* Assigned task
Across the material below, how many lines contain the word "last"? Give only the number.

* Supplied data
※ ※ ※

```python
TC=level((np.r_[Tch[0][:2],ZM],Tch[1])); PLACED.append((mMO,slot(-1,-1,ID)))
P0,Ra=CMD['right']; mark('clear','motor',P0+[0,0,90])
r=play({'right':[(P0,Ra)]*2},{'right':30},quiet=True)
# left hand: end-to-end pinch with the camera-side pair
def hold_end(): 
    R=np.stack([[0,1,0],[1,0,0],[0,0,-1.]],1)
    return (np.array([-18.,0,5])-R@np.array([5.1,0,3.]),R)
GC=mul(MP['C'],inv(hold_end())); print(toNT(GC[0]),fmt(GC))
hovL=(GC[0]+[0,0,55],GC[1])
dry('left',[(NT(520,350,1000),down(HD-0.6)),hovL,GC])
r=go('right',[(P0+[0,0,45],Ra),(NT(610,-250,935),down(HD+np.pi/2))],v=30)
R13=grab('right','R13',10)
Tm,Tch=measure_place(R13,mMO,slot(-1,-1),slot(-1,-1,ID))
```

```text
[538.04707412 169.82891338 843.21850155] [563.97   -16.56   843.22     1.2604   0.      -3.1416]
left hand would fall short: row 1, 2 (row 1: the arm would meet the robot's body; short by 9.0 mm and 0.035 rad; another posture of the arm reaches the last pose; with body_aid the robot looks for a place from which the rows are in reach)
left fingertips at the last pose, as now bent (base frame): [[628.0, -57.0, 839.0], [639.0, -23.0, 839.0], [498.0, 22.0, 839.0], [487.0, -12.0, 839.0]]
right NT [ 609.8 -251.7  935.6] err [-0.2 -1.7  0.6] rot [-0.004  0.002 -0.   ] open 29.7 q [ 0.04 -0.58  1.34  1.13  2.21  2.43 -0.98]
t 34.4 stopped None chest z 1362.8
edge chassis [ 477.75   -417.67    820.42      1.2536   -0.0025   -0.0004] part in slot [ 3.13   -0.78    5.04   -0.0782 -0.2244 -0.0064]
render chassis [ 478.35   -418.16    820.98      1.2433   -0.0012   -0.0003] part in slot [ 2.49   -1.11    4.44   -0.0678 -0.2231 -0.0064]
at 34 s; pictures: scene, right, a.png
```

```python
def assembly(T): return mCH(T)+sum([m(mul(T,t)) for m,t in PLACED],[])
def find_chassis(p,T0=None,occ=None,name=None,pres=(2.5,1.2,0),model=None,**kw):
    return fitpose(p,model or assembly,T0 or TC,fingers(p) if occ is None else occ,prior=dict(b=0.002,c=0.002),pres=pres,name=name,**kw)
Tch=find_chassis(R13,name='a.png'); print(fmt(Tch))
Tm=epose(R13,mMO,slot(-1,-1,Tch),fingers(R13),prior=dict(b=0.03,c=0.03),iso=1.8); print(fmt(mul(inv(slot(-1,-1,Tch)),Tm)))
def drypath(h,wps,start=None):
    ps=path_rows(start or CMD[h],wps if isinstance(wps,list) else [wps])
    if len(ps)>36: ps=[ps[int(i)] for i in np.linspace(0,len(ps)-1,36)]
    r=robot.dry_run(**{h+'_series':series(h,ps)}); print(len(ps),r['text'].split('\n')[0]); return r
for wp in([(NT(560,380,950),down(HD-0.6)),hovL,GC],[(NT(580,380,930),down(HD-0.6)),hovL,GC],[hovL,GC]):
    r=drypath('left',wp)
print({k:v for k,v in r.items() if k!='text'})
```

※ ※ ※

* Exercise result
2